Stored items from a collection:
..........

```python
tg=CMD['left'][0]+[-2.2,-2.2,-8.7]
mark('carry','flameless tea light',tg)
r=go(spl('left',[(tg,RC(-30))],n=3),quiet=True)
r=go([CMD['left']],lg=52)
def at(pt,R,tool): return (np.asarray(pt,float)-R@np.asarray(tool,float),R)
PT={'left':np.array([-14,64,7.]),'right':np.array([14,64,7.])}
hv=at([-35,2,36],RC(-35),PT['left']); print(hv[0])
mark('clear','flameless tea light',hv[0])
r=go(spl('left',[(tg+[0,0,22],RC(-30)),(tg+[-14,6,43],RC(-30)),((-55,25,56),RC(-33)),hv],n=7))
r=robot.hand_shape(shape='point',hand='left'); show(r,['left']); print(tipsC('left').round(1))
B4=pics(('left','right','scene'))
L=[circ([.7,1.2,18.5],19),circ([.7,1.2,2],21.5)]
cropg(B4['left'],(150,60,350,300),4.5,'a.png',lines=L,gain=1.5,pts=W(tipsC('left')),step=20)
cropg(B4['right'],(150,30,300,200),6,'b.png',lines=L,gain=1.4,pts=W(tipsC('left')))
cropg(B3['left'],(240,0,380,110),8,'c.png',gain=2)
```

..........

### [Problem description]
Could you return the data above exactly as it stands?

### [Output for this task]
```python
tg=CMD['left'][0]+[-2.2,-2.2,-8.7]
mark('carry','flameless tea light',tg)
r=go(spl('left',[(tg,RC(-30))],n=3),quiet=True)
r=go([CMD['left']],lg=52)
def at(pt,R,tool): return (np.asarray(pt,float)-R@np.asarray(tool,float),R)
PT={'left':np.array([-14,64,7.]),'right':np.array([14,64,7.])}
hv=at([-35,2,36],RC(-35),PT['left']); print(hv[0])
mark('clear','flameless tea light',hv[0])
r=go(spl('left',[(tg+[0,0,22],RC(-30)),(tg+[-14,6,43],RC(-30)),((-55,25,56),RC(-33)),hv],n=7))
r=robot.hand_shape(shape='point',hand='left'); show(r,['left']); print(tipsC('left').round(1))
B4=pics(('left','right','scene'))
L=[circ([.7,1.2,18.5],19),circ([.7,1.2,2],21.5)]
cropg(B4['left'],(150,60,350,300),4.5,'a.png',lines=L,gain=1.5,pts=W(tipsC('left')),step=20)
cropg(B4['right'],(150,30,300,200),6,'b.png',lines=L,gain=1.4,pts=W(tipsC('left')))
cropg(B3['left'],(240,0,380,110),8,'c.png',gain=2)
```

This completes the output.